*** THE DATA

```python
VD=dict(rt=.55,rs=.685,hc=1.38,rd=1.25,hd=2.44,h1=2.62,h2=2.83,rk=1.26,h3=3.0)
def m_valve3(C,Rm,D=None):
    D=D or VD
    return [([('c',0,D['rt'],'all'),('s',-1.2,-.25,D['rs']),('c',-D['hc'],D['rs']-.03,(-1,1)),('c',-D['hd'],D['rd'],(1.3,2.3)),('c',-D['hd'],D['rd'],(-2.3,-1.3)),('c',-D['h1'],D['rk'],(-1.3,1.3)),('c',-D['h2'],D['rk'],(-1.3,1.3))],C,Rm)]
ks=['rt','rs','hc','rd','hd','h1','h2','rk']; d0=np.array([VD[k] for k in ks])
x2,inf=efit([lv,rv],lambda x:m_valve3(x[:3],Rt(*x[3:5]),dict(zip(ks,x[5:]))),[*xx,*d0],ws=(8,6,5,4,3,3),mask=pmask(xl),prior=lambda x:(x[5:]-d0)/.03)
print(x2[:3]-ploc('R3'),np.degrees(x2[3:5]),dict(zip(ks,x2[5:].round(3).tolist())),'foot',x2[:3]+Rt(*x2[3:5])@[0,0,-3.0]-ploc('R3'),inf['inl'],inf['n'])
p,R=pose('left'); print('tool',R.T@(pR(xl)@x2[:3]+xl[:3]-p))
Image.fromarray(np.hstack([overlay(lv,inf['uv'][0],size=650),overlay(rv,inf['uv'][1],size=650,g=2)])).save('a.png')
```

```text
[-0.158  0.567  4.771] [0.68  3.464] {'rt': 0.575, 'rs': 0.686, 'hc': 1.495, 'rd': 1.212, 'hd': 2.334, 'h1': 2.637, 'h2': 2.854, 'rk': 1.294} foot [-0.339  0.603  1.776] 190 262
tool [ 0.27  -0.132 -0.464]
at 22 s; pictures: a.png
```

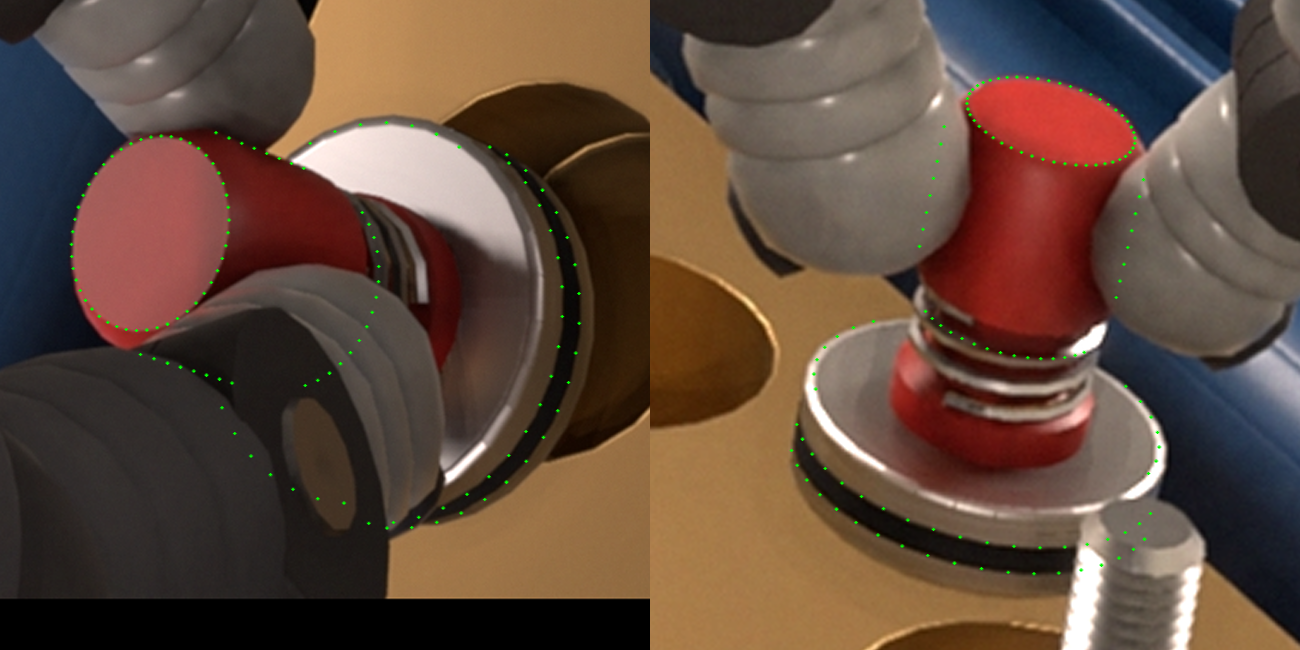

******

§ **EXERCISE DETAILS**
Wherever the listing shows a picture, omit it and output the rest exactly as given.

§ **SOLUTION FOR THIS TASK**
```python
VD=dict(rt=.55,rs=.685,hc=1.38,rd=1.25,hd=2.44,h1=2.62,h2=2.83,rk=1.26,h3=3.0)
def m_valve3(C,Rm,D=None):
    D=D or VD
    return [([('c',0,D['rt'],'all'),('s',-1.2,-.25,D['rs']),('c',-D['hc'],D['rs']-.03,(-1,1)),('c',-D['hd'],D['rd'],(1.3,2.3)),('c',-D['hd'],D['rd'],(-2.3,-1.3)),('c',-D['h1'],D['rk'],(-1.3,1.3)),('c',-D['h2'],D['rk'],(-1.3,1.3))],C,Rm)]
ks=['rt','rs','hc','rd','hd','h1','h2','rk']; d0=np.array([VD[k] for k in ks])
x2,inf=efit([lv,rv],lambda x:m_valve3(x[:3],Rt(*x[3:5]),dict(zip(ks,x[5:]))),[*xx,*d0],ws=(8,6,5,4,3,3),mask=pmask(xl),prior=lambda x:(x[5:]-d0)/.03)
print(x2[:3]-ploc('R3'),np.degrees(x2[3:5]),dict(zip(ks,x2[5:].round(3).tolist())),'foot',x2[:3]+Rt(*x2[3:5])@[0,0,-3.0]-ploc('R3'),inf['inl'],inf['n'])
p,R=pose('left'); print('tool',R.T@(pR(xl)@x2[:3]+xl[:3]-p))
Image.fromarray(np.hstack([overlay(lv,inf['uv'][0],size=650),overlay(rv,inf['uv'][1],size=650,g=2)])).save('a.png')
```

```text
[-0.158  0.567  4.771] [0.68  3.464] {'rt': 0.575, 'rs': 0.686, 'hc': 1.495, 'rd': 1.212, 'hd': 2.334, 'h1': 2.637, 'h2': 2.854, 'rk': 1.294} foot [-0.339  0.603  1.776] 190 262
tool [ 0.27  -0.132 -0.464]
at 22 s; pictures: a.png
```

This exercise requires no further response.